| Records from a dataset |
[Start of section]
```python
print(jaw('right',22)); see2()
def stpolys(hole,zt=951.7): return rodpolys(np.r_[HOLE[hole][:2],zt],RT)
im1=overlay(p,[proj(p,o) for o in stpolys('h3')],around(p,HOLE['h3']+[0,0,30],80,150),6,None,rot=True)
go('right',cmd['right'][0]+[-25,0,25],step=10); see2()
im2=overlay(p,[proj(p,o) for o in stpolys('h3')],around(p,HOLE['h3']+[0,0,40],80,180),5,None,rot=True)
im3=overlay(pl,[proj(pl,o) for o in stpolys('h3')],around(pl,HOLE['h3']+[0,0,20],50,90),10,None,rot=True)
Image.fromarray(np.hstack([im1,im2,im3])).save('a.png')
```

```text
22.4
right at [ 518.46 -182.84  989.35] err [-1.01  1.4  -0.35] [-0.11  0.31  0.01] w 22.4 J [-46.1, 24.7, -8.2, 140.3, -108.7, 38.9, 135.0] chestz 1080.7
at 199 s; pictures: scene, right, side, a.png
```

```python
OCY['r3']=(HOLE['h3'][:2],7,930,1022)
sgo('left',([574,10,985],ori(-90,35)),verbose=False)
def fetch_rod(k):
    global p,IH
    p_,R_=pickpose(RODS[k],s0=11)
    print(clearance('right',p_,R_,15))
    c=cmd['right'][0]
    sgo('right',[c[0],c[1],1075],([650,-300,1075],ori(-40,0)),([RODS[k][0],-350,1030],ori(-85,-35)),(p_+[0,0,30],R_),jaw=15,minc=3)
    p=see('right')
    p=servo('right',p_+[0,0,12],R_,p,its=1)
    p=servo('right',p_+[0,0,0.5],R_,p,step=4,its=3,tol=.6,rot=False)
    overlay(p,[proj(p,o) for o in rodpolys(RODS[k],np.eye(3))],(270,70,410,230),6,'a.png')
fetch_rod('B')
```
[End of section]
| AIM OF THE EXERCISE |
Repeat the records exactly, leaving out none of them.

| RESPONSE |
```python
print(jaw('right',22)); see2()
def stpolys(hole,zt=951.7): return rodpolys(np.r_[HOLE[hole][:2],zt],RT)
im1=overlay(p,[proj(p,o) for o in stpolys('h3')],around(p,HOLE['h3']+[0,0,30],80,150),6,None,rot=True)
go('right',cmd['right'][0]+[-25,0,25],step=10); see2()
im2=overlay(p,[proj(p,o) for o in stpolys('h3')],around(p,HOLE['h3']+[0,0,40],80,180),5,None,rot=True)
im3=overlay(pl,[proj(pl,o) for o in stpolys('h3')],around(pl,HOLE['h3']+[0,0,20],50,90),10,None,rot=True)
Image.fromarray(np.hstack([im1,im2,im3])).save('a.png')
```

```text
22.4
right at [ 518.46 -182.84  989.35] err [-1.01  1.4  -0.35] [-0.11  0.31  0.01] w 22.4 J [-46.1, 24.7, -8.2, 140.3, -108.7, 38.9, 135.0] chestz 1080.7
at 199 s; pictures: scene, right, side, a.png
```

```python
OCY['r3']=(HOLE['h3'][:2],7,930,1022)
sgo('left',([574,10,985],ori(-90,35)),verbose=False)
def fetch_rod(k):
    global p,IH
    p_,R_=pickpose(RODS[k],s0=11)
    print(clearance('right',p_,R_,15))
    c=cmd['right'][0]
    sgo('right',[c[0],c[1],1075],([650,-300,1075],ori(-40,0)),([RODS[k][0],-350,1030],ori(-85,-35)),(p_+[0,0,30],R_),jaw=15,minc=3)
    p=see('right')
    p=servo('right',p_+[0,0,12],R_,p,its=1)
    p=servo('right',p_+[0,0,0.5],R_,p,step=4,its=3,tol=.6,rot=False)
    overlay(p,[proj(p,o) for o in rodpolys(RODS[k],np.eye(3))],(270,70,410,230),6,'a.png')
fetch_rod('B')
```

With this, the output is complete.